Come on, enjoy yourself for once, said Ila. You’ll be going away soon anyway, so you can forget all about it afterwards.

But why do you want to go to the Grand Hotel? said Robi.

Because it’s the poshest place in the city, of course, said Ila, tipping her head back. Isn’t that the best possible reason?

I don’t want to go to a place like that, Robi said.

But once Ila had made up her mind she had to have her way. She bent down in front of him and touched her forehead to his feet.

Please, Robi-kaku, she said. Please, just this once. If you don’t like it, we’ll leave. I promise.

So we went: Ila resplendent in a silk blouse and a skirt, Robi and I grimly insistent on not changing out of our usual student uniform of kurta and crumpled trousers.

When we reached the entrance of the Grand Hotel and saw the beturbaned doorman’s dead-fish eyes flicking disdainfully over us, both Robi and I would have kept on walking, all the way down Chowringhee. But Ila was right behind us, and with a rustle of silk she shepherded us through the corridor, into a chandeliered hall. She led us to the reception counter and in the plummiest of her English accents she asked them to show us the way to the nightclub. Suitably awed, they sent a liveried attendant to show us the way. He led us down another corridor to a large, ornate door. He pushed the door open, pocketed Ila’s tip, and stood aside, bowing.

We heard the hum of an electric guitar echoing out of the darkness, somewhere inside the cavernous room.

I’m not going in there, said Robi.
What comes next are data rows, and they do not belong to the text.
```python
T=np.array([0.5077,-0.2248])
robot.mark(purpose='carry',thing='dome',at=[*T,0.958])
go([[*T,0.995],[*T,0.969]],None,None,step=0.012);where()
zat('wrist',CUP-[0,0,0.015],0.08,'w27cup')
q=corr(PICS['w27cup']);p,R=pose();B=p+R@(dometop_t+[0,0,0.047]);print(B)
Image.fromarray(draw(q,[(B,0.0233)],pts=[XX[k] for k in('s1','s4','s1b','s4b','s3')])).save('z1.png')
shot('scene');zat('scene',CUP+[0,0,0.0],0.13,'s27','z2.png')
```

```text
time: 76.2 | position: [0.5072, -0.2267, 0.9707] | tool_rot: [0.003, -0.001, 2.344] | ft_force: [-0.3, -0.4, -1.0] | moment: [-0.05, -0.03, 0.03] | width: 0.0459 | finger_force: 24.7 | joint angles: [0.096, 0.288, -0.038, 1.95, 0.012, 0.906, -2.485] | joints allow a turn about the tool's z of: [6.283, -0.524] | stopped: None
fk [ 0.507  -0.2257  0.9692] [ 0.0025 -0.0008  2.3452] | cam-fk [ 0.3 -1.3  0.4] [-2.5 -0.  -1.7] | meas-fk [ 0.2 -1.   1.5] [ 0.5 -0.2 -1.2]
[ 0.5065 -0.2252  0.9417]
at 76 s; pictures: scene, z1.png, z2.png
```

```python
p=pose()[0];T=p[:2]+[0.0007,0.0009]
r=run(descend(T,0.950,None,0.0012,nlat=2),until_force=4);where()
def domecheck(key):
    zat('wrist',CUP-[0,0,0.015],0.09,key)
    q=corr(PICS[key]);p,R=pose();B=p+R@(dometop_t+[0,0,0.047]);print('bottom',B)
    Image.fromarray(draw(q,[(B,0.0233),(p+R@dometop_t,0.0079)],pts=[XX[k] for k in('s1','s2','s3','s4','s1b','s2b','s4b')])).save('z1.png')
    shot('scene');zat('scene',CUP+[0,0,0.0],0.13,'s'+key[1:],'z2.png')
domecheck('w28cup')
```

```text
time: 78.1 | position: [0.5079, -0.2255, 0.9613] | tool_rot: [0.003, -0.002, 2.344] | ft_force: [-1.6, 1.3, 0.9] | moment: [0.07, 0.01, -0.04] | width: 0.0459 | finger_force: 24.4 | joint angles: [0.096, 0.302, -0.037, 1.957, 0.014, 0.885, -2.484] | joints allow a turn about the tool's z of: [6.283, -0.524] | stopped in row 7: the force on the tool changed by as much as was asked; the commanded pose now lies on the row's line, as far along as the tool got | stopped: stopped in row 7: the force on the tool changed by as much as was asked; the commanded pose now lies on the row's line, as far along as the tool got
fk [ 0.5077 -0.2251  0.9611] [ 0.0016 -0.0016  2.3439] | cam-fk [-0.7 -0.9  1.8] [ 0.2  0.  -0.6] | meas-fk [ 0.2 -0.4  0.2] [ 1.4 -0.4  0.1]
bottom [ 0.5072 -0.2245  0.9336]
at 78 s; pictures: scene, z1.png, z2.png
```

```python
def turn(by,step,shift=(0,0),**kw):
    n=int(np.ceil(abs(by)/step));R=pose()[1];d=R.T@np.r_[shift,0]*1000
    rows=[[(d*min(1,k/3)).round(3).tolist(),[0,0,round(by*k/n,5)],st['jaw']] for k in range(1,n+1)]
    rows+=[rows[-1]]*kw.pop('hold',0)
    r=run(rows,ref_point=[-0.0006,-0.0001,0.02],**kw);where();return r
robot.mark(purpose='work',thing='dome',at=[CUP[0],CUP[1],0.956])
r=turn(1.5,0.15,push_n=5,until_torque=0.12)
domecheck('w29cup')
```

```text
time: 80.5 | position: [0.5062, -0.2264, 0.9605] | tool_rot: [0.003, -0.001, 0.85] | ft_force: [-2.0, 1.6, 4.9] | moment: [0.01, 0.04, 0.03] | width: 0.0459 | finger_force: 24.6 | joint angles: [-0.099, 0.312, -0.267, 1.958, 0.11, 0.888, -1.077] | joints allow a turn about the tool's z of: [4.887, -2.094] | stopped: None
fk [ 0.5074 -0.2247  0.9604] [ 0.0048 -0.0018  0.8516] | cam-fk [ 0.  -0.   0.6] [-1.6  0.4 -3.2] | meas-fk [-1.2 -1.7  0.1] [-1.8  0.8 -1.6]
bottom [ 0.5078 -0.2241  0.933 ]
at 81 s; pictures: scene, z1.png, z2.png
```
He pulled his hand out of Ila’s; he was sweating.

Oh come on, Ila said in exasperation. Come on, Uncle Robi. You’ve made your point: we’re willing to accept that you’re just a poor peasant horrified by the badness of the big city. So now you may as well relax and enjoy yourself.

She took his hand again and he let himself be led in.

It was so dark inside that the waiter had to lead us through the clusters of empty tables with an electric torch. I felt the touch of something moist and strangely furry on my face. Instinctively, my arm rose to fight it off. I felt it again, on my forearm, and jumped backwards, knocking over a chair.

What are those things? I cried, my skin tingling. Something touched me.

It’s only the decorations, sir, said the waiter. He brought us to a halt at an empty table and pulled back a chair for Ila. We sat down, and when our eyes had grown accustomed to the darkness, we saw that every available space was covered with nodding palm fronds. There were catamarans painted on the walls and clusters of coconuts were dangling from the roof. Ila pointed at the band, on a platform beside the dance floor; it consisted of four men in dark suits, bow ties and straw hats.